Title: The Man With the Iron Fists 2: Sting of the Scorpion


HTS Overall Score:76

“The Man With the Iron Fists” was a goofy, but rather fun take on the old grindhouse Kung-Fu movies of the 70s and 80s. It was bloody, slightly naughty and riddled with all sorts of fun cheese. It was by no means a perfect movie, but it had some charm and was greatly enjoyed by my friends and myself. Several years later it looks like the RZA is back again as the Black blacksmith and the hip hop scored lightning tries to strike twice. Unfortunately this direct to video sequel doesn’t have the legs that its predecessor had, no matter how hard it tries. The RZA is back, but this time he’s shifted off directing to Roel Reine, a man who’s very much known to get quick results in under budget. Usually at the expense of quality as he’s called in for lots of these DTV flicks, such as “Death Race 2”, “Death Race 3”, “12 Rounds 2: Reloaded” etc. He gets the job done, and in under budget, but like the rest of the sequels he’s directed, they are a far cry away from the originals they were spawned from, even if those originals aren’t exactly bona fide classics.

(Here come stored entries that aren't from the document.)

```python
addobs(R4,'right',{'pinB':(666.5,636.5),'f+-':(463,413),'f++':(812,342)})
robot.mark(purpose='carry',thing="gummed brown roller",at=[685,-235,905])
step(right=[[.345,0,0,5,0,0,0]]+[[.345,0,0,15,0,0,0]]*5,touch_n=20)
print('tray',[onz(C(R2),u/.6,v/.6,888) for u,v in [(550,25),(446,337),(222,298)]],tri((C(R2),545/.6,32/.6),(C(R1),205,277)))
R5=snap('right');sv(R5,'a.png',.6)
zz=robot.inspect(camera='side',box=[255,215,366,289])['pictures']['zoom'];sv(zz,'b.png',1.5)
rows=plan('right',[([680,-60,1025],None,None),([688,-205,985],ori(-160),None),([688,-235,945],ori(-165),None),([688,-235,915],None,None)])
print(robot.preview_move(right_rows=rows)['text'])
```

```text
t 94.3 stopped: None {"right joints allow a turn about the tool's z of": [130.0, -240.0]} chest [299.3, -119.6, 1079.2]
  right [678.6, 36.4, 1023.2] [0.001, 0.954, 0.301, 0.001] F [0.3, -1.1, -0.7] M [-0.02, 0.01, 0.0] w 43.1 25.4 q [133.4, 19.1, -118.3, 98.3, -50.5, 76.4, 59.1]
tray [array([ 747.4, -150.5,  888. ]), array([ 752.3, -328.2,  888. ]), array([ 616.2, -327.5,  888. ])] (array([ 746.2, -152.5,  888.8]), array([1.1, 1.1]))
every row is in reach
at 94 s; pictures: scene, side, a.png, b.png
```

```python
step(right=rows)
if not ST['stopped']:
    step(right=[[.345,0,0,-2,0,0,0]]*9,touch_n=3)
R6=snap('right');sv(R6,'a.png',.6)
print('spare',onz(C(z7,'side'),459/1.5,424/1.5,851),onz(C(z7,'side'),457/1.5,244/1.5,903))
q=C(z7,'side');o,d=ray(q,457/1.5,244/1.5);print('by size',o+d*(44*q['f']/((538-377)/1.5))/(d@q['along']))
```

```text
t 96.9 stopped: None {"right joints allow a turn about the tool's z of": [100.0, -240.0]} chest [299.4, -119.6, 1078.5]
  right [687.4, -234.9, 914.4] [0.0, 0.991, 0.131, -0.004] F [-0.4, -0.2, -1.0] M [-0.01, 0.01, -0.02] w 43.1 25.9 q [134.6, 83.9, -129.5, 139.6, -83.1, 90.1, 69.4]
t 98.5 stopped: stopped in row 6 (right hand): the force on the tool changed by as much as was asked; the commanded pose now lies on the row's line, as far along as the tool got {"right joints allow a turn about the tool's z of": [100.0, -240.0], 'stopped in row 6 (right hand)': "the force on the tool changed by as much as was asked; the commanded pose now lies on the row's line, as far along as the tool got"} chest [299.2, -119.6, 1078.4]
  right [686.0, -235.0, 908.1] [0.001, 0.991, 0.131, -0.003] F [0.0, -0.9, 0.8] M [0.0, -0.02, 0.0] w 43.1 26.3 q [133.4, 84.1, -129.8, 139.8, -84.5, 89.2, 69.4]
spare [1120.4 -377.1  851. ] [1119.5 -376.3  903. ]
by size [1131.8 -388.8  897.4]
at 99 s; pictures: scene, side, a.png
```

Thaddeus (The RZA) is traveling once more, this time he’s on his way to find a Buddhist temple in hopes of finding inner peace. Ambushed at the outskirts of a mining town, he is nursed back to life by the wife and daughter of a recovering warrior. While Thaddeus is recovering, this ex-warrior, Li Kung (Dustin Nguyen) watches as his village is dominated by the evil Master Ho (Carl Ng), a monstrous slave driver who rules the village with an iron fist thanks to the strength of his Beetle Clan. The mayor of the little village (Cary-Hiroyuki Tagawa, has to sit idly by in his wheelchair while good men die. Neither men WANT to see their home oppressed so, but the might of the Beetle Clan is too much for innocent villagers to repel.

Inevitably a turning point must come, and this comes in the form of the “Golden Nectar”, a magical source of chi power that can raise weaklings to giants in a single drink. It appears that Master Ho’s mining operation has been nothing but a façade, instead of silver being mined, he is looking for this magical water supply under the same temple that Thaddeus is trying to reach. After Li’s brother is murdered and his daughter, Innocence (yes you read that right) has been captured, he, Thaddeus and the rest of the villagers finally have enough and race headlong into a bloody battle against the minions of evil.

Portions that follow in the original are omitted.